James R. Powell invented the superconducting maglev concept in the 1960s with a colleague, Gordon Danby, also at Brookhaven National Laboratory, which was subsequently developed into modern maglev trains. Later, Powell co-founded StarTram, Inc. with Dr. George Maise, an aerospace engineer who previously was at Brookhaven National Laboratory from 1974 to 1997 with particular expertise including reentry heating and hypersonic vehicle design.

A StarTram design was first published in a 2001 paper and patent, making reference to a 1994 paper on MagLifter. Developed by John C. Mankins, who was manager of Advanced Concept Studies at NASA, the MagLifter concept involved maglev launch assist for a few hundred m/s with a short track, 90% projected efficiency. Noting StarTram is essentially MagLifter taken to a much greater extreme, both MagLifter and StarTram were discussed the following year in a concept study performed by ZHA for NASA's Kennedy Space Center, also considered together by Maglev 2000 with Powell and Danby.

Subsequent design modifies StarTram into a generation 1 version, a generation 2 version, and an alternative generation 1.5 variant.

John Rather, who served as assistant director for Space Technology (Program Development) at NASA, said:

It is a little known fact that an effort was made in the mid-1990s by NASA HQ, Marshall Space Flight Center, and key private innovators to change the basic paradigms of space access and development. Generically these efforts involved electromagnetic launch methods and new approaches for high power electrical systems in space. ...

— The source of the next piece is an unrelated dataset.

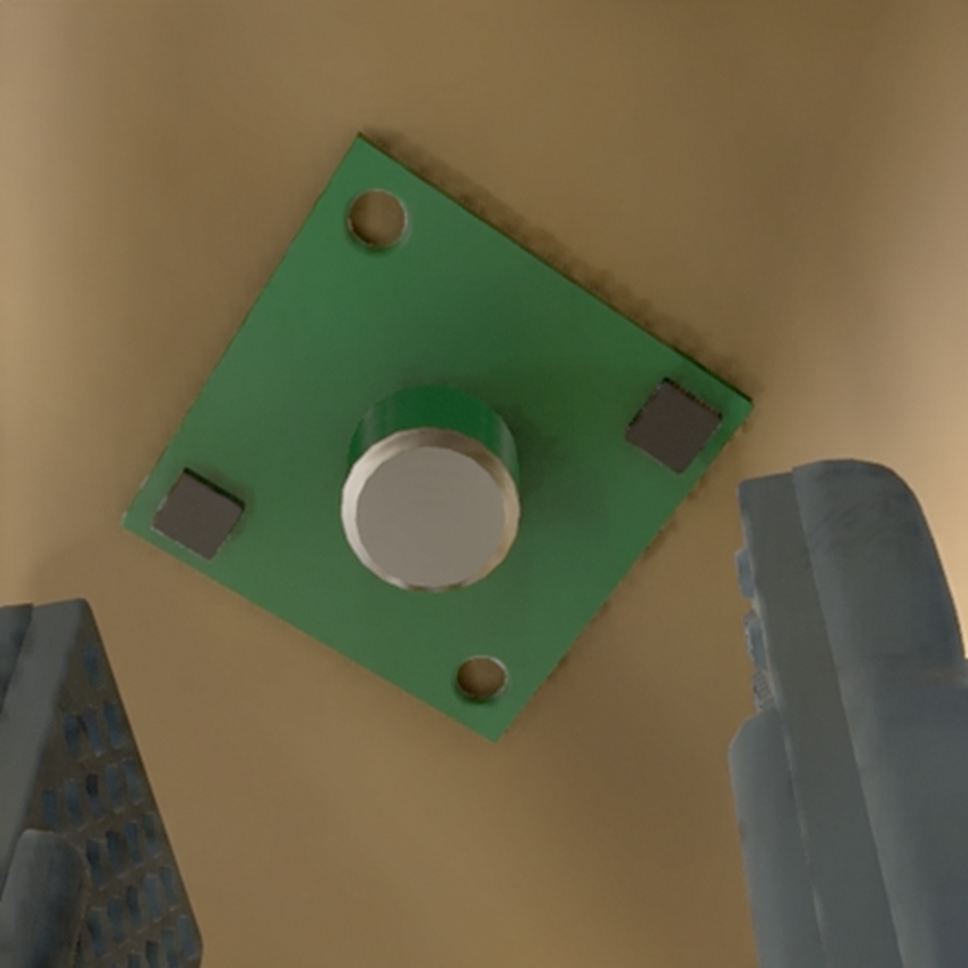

StarTram was conceived from first principles to reduce the cost and improve the efficiency of space access by a factor of more than a hundred. ...

The overall feasibility and cost of the StarTram approach was validated in 2005 by a thorough “murder board” study conducted at Sandia National Laboratory.
— Dr. Rather

==Description==

===Generation 1 System===
The Gen-1 system proposes to accelerate uncrewed craft at 30 g through a 130 km long tunnel, with a plasma window preventing vacuum loss when the exit's mechanical shutter is briefly open, evacuated of air with an MHD pump. (The plasma window is larger than prior constructions, 2.5 MW estimated power consumption itself for 3 m diameter). In the reference design, the exit is on the surface of a mountain peak of 6000 m altitude, where 8.78 km/s launch velocity at a 10-degree angle takes cargo capsules to low Earth orbit when combined with a small rocket burn providing 0.63 km/s for orbit circularization. With a bonus from Earth's rotation if firing east, the extra speed, well beyond nominal orbital velocity, compensates for losses during ascent including 0.8 km/s from atmospheric drag.

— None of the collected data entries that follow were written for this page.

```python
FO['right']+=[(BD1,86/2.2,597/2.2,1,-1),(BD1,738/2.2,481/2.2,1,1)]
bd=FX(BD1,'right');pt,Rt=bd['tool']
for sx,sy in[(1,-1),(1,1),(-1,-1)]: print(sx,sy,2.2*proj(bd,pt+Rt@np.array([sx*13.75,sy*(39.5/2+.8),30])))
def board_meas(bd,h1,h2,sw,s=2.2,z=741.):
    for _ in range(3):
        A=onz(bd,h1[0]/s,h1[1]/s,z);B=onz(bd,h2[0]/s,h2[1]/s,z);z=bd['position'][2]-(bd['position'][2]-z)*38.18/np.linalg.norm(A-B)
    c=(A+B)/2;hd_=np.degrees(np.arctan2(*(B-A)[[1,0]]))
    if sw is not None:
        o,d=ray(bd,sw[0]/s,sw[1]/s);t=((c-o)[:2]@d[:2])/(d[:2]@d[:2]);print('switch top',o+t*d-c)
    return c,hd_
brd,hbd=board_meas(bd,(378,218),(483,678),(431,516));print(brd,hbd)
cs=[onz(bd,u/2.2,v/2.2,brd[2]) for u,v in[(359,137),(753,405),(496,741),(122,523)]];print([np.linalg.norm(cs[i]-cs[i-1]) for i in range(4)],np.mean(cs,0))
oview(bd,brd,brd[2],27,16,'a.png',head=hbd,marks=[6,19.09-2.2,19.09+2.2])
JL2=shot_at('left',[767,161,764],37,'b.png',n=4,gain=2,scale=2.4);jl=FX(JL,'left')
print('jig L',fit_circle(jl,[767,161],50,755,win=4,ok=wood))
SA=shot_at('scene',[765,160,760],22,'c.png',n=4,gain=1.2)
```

A 40-ton cargo craft, 2 m diameter and 13 m length, would experience briefly the effects of atmospheric passage. With an effective drag coefficient of 0.09, peak deceleration for the mountain-launched elongated projectile is momentarily 20 g but halves within the first 4 seconds and continues to decrease as it quickly passes above the bulk of the remaining atmosphere.

In the first moments after exiting the launch tube, the heating rate with an optimal nose shape is around 30 kW/cm^{2} at the stagnation point, though much less over most of the nose, but drops below 10 kW/cm^{2} within a few seconds. Transpiration water cooling is planned, briefly consuming up to ≈ 100 liters/m^{2} of water per second. Several percent of the projectile's mass in water is calculated to suffice.

The tunnel tube itself for Gen-1 has no superconductors, no cryogenic cooling requirements, and none of it is at higher elevation than the local ground surface. Except for probable usage of SMES as the electrical power storage method, superconducting magnets are only on the moving spacecraft, inducing current into relatively inexpensive aluminum loops on the acceleration tunnel walls, levitating the craft with 10 centimeters clearance, while meanwhile a second set of aluminum loops on the walls carries an AC current accelerating the craft: a linear synchronous motor.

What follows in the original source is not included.